回線を提供したのは、通信会社「アイ・ピー・エス」(東京都)の子会社。同庁などによると、同社は2月、海外の通信業者と「050」で始まるIP電話の回線利用契約を結んだ。この業者から利用権が詐欺グループ側に渡ったとみられる。
警視庁などが調べたところ、2~3月、この回線から約200万回の発信があり、うち、末尾「0110」で新宿署などを装った発信が約11万回だった。他に警察本部や官公庁の代表番号、通信事業者の電話番号を偽装したものが多く、少なくとも全国で11件、計約2800万円の被害が生じていた。
IP電話はインターネット回線を使い音声データを送受信する仕組みで、設定で表示する番号を変更できる。国内通信事業者は番号を変えた発信について、着信履歴からの折り返し先を統一する必要があるコールセンター業務のような正当な理由がない場合、遮断したり、非通知と表示したりするよう対策指針を定めている。ただ、この回線は子会社側の設定の誤りで偽装を防げなかった。
詐欺グループが設定の不備に気付いて悪用したとみられ、発信数は提供の2週間後から急増。

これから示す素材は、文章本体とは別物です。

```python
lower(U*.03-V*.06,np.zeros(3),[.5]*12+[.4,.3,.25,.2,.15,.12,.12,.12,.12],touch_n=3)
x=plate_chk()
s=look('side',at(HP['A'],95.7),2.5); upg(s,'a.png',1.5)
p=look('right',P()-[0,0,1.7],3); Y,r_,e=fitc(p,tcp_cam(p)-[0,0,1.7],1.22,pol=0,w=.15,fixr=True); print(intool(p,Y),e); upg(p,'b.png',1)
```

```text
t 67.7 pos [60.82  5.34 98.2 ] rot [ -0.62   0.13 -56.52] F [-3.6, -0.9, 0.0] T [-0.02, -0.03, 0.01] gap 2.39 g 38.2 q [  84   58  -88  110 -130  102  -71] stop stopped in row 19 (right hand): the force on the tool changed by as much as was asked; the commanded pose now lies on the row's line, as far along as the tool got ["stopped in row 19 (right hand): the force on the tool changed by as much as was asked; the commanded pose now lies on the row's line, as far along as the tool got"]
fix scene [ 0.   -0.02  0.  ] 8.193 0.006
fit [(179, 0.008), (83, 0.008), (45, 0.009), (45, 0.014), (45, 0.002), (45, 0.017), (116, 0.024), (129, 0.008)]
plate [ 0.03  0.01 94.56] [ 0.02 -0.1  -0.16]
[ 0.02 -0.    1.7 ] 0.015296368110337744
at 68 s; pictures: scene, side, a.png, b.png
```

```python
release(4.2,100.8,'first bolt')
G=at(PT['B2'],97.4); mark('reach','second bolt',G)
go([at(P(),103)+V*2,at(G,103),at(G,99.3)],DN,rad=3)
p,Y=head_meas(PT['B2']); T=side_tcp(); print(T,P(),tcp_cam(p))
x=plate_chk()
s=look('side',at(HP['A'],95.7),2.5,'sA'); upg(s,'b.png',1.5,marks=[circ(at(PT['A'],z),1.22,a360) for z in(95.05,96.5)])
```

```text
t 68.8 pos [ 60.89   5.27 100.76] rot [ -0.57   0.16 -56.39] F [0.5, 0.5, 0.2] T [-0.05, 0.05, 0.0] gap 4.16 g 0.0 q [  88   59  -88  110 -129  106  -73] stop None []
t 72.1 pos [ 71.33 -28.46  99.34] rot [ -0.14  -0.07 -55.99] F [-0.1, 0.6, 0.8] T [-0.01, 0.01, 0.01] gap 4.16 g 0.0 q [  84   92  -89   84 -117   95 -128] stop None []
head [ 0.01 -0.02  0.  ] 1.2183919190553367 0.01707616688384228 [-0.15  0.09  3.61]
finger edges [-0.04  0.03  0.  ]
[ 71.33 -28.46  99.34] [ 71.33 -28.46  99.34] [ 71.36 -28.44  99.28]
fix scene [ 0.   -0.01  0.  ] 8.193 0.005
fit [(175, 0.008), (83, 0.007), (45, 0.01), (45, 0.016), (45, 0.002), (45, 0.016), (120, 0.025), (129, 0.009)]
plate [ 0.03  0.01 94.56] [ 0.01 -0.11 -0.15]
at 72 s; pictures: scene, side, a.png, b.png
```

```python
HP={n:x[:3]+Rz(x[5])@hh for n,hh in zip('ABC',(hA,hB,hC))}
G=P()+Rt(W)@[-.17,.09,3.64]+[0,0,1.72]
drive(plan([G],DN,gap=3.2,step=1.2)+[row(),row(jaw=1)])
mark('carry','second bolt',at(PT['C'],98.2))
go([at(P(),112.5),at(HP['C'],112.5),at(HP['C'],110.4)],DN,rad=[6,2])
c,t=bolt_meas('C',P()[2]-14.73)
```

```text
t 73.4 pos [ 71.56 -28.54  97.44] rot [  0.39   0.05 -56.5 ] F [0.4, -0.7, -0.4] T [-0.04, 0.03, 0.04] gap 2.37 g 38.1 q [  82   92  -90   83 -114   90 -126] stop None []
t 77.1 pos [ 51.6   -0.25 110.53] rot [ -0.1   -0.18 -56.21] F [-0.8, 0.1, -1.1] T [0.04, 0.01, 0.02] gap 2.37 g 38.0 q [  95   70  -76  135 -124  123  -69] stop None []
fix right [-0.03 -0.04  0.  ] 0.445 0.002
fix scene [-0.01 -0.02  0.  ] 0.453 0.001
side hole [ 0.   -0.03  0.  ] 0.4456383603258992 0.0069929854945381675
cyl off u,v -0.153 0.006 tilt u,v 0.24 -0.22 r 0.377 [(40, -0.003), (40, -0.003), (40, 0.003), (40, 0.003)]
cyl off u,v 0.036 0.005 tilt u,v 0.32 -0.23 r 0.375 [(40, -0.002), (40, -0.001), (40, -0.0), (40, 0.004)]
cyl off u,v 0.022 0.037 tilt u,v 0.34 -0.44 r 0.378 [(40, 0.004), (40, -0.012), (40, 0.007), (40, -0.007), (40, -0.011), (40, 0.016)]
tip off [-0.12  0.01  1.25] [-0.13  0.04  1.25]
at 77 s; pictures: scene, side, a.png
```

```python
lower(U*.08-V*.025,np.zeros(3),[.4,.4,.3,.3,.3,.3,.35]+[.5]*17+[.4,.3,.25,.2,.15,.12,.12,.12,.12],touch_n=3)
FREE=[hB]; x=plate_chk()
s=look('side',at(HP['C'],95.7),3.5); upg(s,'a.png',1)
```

同社は3月中旬に対策を講じ、その後は警察署などの番号を装った詐欺は急減した。
警察庁によると、今年1~9月の特殊詐欺被害は前年同期比約2.3倍の965億円と過去最悪。国際電話で警察官などを装う被害は引き続き多発している。
アイ・ピー・エス社の話 子会社の管理を徹底し、再発防止を図るとともに捜査に真摯(しんし)に協力していく。